La France a la chance de compter plus de deux millions de compatriotes établis hors de ses frontières. Leur engagement dans leurs pays d’accueil est une richesse, et il est de la responsabilité de la République de veiller à ce que leur attachement à leur terre d’adoption soit reconnu par des droits civiques équivalents. En posant le principe de réciprocité, nous n’agissons pas par repli, mais par solidarité envers nos expatriés. Nous affirmons que le contrat démocratique ne peut être unilatéral : il gagne en force et en légitimité lorsqu’il repose sur un respect partagé des citoyens. Faire de la France le moteur de cette réciprocité, c’est porter l’exigence d’une citoyenneté moderne, ouverte mais exigeante, qui protège les nôtres tout en accueillant les autres

Tel est l’objet de cet amendement.

Dispositif

Compléter la première phrase de l’alinéa 2 par les mots : 

« , sous réserve de réciprocité constatée par un accord international ».

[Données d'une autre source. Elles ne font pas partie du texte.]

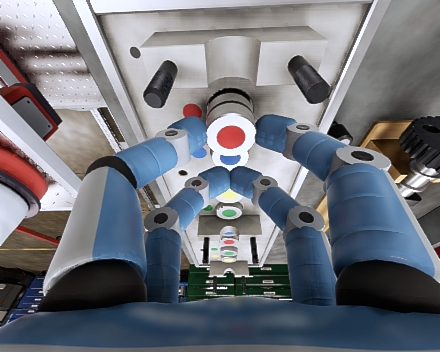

Art. ART. PREMIER • 09/02/2026 EN_TRAITEMENT
DEM

Exposé des motifs

La France est une voix qui compte dans le concert des nations, et cette voix se doit d’être constante. Cet amendement ne vise pas à stigmatiser des individus, mais à garantir la résonance entre nos engagements internationaux et nos pratiques intérieures. 

Lorsqu’un État s’écarte des règles fondamentales de l’ordre international au point de faire l’objet de résolutions de la communauté des Nations, il existe une forme de rupture du pacte de confiance entre les peuples. La citoyenneté locale, parce qu’elle est la première brique de notre souveraineté, ne peut rester étanche aux choix diplomatiques majeurs de notre pays. Aligner l’accès au suffrage sur notre parole internationale, c’est simplement assurer que la République parle d’une seule voix. Il s’agit de préserver la clarté de notre vie publique : notre hospitalité démocratique doit rester en harmonie avec la défense des principes de paix et de droit que nous portons au sein des instances internationales.

Dispositif

Compléter la première phrase de l’alinéa 2 par les mots : 

« à l’exclusion des ressortissants d’États sous sanctions internationales émanant de l’Organisation Nations unies ».

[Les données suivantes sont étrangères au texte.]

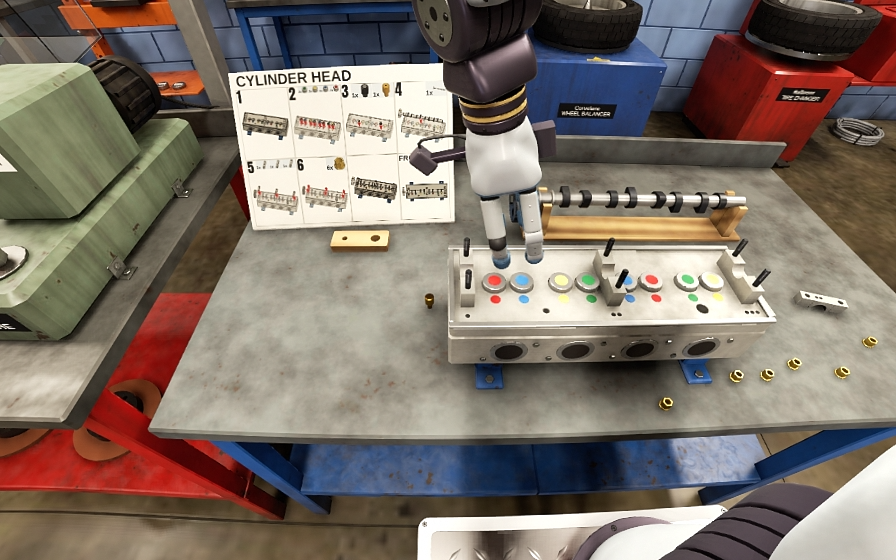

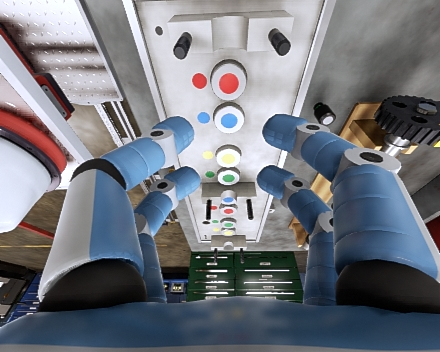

Art. ART. PREMIER • 09/02/2026 EN_TRAITEMENT
DEM

Exposé des motifs

La citoyenneté, fut-elle locale, n’est jamais une procédure désincarnée. Elle est l’expression d’une culture politique et d’un attachement indéfectible aux libertés publiques. Cet amendement vise à ancrer le droit de suffrage dans un espace de civilisation juridique où la dignité humaine et l’État de droit ne sont pas des options, mais des fondements.

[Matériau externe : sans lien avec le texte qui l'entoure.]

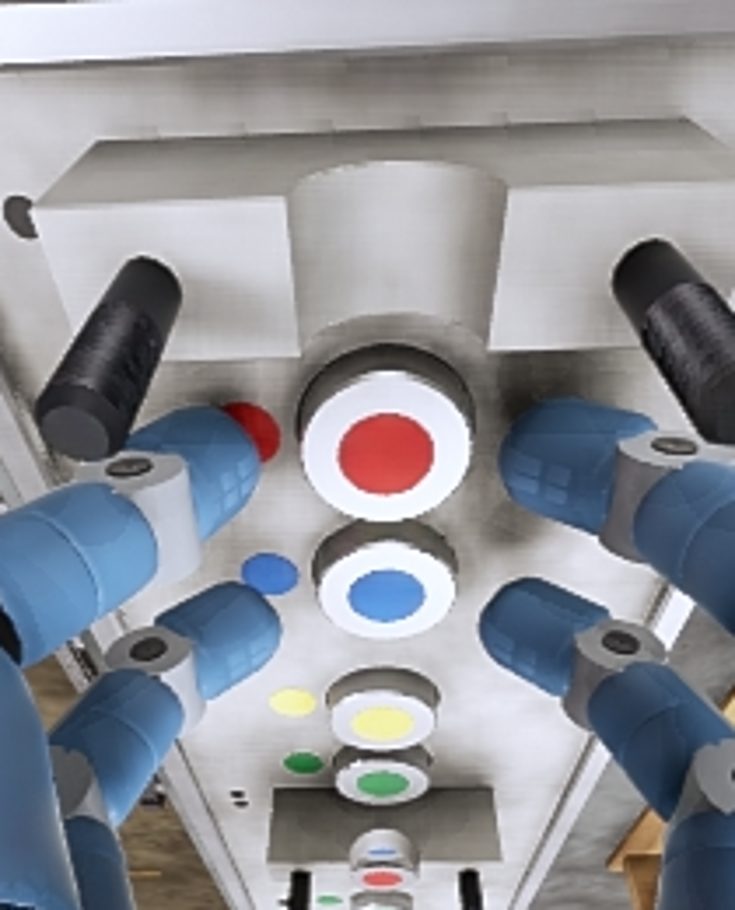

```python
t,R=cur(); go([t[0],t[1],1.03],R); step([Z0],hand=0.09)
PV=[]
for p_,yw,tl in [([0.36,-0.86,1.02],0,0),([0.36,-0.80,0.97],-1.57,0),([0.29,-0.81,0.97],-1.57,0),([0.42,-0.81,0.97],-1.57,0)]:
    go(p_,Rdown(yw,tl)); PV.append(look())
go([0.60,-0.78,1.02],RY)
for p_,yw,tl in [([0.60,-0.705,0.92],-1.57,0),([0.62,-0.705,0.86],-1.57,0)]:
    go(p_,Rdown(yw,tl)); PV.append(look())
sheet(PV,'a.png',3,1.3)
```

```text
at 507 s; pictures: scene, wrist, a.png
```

En choisissant le périmètre de la Convention européenne des droits de l’homme, le groupe Les Démocrates ne cherche pas à ériger des frontières, mais à garantir une communauté de destin fondée sur des valeurs partagées. Voter pour le destin d’une commune, c’est participer à un dialogue démocratique qui exige une grammaire commune : celle du respect des minorités, de la liberté de conscience et de l’égalité devant la loi. Il y a une nécessité de cohérence républicaine à n’ouvrir nos urnes qu’à ceux dont l’État d’origine reconnaît ces standards universels. 

C’est la garantie que le pluralisme de nos territoires restera protégé par ceux-là mêmes qui concourent à l’expression du suffrage.

Dispositif

Compléter la première phrase de l’alinéa 2 par les mots : 

« et ressortissants d’un État partie à la Convention européenne des droits de l’homme ».